6. I am entirely of the same opinion. It seems to me that in interpreting statutes of a penal character it is important to see that the powers conferred upon the Magistrates are duly exercised with reference to the rendering unlawful of acts that would otherwise be lawful. Under the old Code, Act X of 1872, Section 518 gave to Magistrates the power to issue orders in cases of obstruction, danger to human fife, or riots, and the explanation to the section clearly shows that the Legislature in conferring this power intended it only to be applied to emergent matters. That section, however, did not prescribe any limitation or duration as to the duration of the order remaining in force; but a Full Bench of the Calcutta High Court in Gopi Mohun Mullick v. Taramoni Choudhrani I. L. R., 5 Cal., 7, concurred in holding upon general principles of the interpretation of such statutes that the Magistrate was not empowered to pass an order under Section 518 of Act X of 1872 which would have more than a temporary operation, and that the grant of what is in effect an order for a perpetual injunction was beyond such magisterial jurisdiction. I follow the principles of that ruling, and I cannot help thinking that Section 144 of the present Code, in modifying the law contained in the corresponding Section 518 of the old Code, takes into account what Garth, C. J., said in the Full Bench case to which I have referred, and I say this because I find that whilst Section 518 of the old Code was silent as to the duration of a Magistrate’s order passed for the purposes mentioned, the present Code in the last paragraph of Section 144 contains express provisions, saying that “no order under this section shall remain in force for more than two months from the making there of, unless in cases of danger to human life, health or safety, or a likelihood of a riot or an affray, the local Government, by notification in the official Gazette, otherwise directs.” This, then, is the present law, and I think also was virtually the older law, though, of course, no duration was named in the older Code.
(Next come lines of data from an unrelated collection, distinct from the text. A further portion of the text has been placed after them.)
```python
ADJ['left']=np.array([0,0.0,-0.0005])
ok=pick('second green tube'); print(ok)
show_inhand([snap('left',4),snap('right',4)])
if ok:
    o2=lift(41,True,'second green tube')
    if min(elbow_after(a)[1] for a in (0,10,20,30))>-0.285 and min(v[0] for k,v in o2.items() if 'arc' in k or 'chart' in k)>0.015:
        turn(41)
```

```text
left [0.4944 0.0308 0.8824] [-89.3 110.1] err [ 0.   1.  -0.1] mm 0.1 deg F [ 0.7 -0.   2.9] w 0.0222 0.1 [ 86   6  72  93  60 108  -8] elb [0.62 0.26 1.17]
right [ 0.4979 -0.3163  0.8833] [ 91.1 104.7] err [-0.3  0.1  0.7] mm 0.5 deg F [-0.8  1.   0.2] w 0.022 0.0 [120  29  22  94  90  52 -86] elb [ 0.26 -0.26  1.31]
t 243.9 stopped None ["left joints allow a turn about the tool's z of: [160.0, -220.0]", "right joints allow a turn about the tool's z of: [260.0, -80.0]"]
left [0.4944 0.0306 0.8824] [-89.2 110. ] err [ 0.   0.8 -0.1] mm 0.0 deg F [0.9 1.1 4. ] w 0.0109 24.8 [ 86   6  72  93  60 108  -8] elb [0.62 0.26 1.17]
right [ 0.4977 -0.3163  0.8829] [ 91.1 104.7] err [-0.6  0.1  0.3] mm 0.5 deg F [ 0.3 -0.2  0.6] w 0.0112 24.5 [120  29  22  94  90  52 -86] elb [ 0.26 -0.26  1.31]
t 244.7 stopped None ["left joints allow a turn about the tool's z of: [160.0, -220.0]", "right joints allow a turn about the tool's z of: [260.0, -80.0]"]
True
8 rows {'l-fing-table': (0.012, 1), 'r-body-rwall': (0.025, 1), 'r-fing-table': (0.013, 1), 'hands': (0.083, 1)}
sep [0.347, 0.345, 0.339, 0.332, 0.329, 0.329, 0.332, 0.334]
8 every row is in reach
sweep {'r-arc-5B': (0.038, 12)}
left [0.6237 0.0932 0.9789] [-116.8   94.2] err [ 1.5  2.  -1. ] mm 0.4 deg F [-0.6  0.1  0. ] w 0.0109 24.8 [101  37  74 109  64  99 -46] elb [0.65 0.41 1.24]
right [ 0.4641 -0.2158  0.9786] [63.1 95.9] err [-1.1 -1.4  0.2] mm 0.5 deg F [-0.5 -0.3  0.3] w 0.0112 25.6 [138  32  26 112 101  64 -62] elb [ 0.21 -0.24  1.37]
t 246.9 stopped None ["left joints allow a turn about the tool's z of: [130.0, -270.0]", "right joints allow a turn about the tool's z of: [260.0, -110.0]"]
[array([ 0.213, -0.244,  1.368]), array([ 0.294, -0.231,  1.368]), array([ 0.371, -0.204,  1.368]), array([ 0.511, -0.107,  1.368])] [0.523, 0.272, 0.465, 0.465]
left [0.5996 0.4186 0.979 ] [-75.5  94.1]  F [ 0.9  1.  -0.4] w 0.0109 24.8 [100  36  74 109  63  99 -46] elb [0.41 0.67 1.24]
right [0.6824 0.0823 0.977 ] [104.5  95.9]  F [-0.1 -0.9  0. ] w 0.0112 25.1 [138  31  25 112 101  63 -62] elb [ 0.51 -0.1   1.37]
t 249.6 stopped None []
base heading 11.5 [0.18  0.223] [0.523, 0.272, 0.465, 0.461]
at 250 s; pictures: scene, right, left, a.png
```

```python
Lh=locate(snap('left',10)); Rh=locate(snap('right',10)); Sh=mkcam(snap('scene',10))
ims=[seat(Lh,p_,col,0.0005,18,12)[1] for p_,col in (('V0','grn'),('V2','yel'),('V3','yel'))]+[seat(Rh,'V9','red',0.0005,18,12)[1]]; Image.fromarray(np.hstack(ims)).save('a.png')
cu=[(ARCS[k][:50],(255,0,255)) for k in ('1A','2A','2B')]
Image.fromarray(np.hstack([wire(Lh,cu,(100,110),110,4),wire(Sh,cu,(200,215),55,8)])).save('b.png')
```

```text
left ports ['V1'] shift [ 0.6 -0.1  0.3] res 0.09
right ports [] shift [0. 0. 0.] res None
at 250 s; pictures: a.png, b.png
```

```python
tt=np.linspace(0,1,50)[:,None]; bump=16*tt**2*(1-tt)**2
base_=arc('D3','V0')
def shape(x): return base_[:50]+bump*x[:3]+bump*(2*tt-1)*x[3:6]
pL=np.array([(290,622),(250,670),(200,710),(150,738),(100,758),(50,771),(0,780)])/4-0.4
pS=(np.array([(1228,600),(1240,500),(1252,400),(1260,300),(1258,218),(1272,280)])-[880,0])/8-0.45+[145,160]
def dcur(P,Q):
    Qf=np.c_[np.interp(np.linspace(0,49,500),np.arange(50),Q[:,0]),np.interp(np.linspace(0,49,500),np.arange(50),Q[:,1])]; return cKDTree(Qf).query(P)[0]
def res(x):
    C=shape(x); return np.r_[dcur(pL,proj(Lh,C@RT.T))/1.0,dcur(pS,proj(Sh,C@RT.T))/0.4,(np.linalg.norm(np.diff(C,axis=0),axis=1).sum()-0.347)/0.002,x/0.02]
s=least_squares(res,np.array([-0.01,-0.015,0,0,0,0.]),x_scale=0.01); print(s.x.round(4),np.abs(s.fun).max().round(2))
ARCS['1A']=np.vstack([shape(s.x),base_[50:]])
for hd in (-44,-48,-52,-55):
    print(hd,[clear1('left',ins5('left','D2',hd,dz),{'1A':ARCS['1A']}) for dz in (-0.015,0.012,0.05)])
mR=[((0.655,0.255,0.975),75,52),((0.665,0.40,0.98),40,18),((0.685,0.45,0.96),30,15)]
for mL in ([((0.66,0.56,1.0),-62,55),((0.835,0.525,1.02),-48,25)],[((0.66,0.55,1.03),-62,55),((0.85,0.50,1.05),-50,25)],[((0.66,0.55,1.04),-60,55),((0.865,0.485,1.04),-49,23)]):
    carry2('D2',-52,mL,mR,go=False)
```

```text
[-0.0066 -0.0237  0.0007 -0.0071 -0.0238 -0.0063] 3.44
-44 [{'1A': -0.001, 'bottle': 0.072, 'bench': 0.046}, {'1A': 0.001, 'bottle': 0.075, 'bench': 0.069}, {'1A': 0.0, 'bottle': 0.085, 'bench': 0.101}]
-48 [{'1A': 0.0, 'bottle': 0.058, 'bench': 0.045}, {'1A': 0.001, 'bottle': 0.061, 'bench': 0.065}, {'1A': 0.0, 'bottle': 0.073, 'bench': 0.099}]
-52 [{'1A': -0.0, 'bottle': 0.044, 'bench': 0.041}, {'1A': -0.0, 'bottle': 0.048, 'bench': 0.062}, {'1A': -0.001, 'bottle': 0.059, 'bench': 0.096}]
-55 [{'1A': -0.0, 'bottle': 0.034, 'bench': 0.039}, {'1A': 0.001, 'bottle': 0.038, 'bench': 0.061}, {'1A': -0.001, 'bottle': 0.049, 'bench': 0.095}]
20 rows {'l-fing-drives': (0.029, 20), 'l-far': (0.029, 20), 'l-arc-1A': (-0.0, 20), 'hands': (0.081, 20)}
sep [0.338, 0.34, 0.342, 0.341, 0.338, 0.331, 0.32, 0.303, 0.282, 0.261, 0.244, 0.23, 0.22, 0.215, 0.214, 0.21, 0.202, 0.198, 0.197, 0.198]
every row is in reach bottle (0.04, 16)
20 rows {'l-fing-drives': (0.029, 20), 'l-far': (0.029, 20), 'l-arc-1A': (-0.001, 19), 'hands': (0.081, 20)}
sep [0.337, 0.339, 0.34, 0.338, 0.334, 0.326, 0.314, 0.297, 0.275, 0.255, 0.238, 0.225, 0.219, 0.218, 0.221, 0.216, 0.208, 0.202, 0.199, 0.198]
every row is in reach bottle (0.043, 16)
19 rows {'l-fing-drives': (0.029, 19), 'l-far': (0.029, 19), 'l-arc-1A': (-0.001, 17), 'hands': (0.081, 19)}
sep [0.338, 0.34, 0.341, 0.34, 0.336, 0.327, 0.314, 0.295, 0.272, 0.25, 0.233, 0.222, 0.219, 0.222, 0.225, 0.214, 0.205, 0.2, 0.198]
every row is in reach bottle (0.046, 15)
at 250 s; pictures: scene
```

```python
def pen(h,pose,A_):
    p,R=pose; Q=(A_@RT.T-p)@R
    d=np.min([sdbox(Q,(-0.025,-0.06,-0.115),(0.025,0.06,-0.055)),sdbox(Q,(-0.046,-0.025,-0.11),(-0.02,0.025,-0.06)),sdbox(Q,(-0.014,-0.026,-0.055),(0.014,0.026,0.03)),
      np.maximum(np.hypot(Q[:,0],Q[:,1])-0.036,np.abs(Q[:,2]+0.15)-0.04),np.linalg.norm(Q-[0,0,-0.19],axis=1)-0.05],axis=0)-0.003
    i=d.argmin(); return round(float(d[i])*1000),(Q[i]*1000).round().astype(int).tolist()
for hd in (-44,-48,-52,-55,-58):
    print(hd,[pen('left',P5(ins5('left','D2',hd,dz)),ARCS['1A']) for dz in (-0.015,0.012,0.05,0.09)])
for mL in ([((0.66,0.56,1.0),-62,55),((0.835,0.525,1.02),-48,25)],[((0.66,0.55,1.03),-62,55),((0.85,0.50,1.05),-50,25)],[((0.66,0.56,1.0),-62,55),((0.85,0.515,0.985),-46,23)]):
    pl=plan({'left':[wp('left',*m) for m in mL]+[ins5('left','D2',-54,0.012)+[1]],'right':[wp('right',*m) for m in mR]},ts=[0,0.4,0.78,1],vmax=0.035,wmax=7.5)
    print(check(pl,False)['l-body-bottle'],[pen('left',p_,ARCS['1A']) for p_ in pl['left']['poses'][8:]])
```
7. Applying these views to this case, it is clear that the order of the 2nd September 1876, was not promulgated again in 1886 by the Magistrate, and that no conviction could take place because of any disobedience of the order of September 1876, an order which cannot he held as having subsisted ten years. Mr. Simeon on behalf of the petitioners has indeed contended that the language of the order of the 13th September 1886, was to incorporate all the terms, conditions and particular directions of the order of the 2nd September 1876. I have heard the original order of September 1886, and cannot accept this contention. The words of the order contain no specific directions either as to the time of the procession or the route through which it was to pass, and I cannot take the expression “as usual” to imply that the order of the 2nd September 1876 was incorporated there in its entirety. And because the order of the 13th September 1886 was silent as to this matter, no offence was committed by the Saraogis in carrying the procession by a route and at a time other than that prescribed by the Magistrate’s order of 1876 as they did on the 14th September 1886.

8. I hold, therefore, that the learned Sessions Judge has rightly acquitted the Saraogis, and that no interference in revision is required by this Court. The application is dismissed.